Similarly, it is a key aspect of improving the quality of services to consider those areas within the ICB or the ICS area where they need improvement. You cannot just say “Everything’s great in the richer areas and we’ve considered the wider population”. We mean the wider population, all the population, wherever they come from, whatever their background and whatever their wealth level. To support this, we expect guidance from NHS England to make it clear how bodies can discharge the triple aim duty in such a way as to address inequalities.

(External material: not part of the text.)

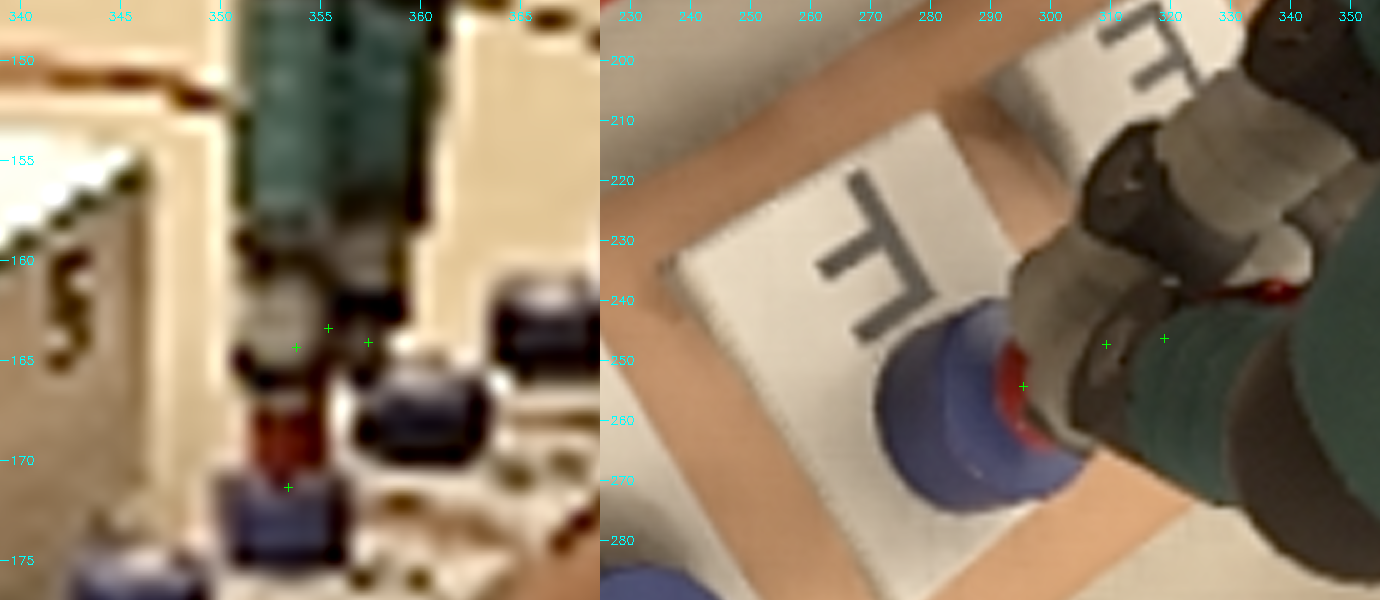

I now turn to Amendment 11, in the names of the noble Lord, Lord Patel, and the noble Baroness, Lady Walmsley. This places a statutory duty on NHS England to publish guidance about the collection, analysis, reporting and publication of performance factors by relevant NHS bodies with respect to inequalities. We agree that collection of accurate and timely data is an essential part of the department’s commitment to tackle health disparities in terms of planning, goal setting and the use of evidence-based interventions. As my noble friend Lord Bethell said, seeing that data made real to him and others the fact that there were these disparities, and it is important that we continue collecting it. However, we feel that collection of data on disparities and protected characteristics can be best achieved through operational guidance. We want to offer flexibility for the system to adapt the focus and methods of that data collection and analysis, and the power to do that is in the Bill.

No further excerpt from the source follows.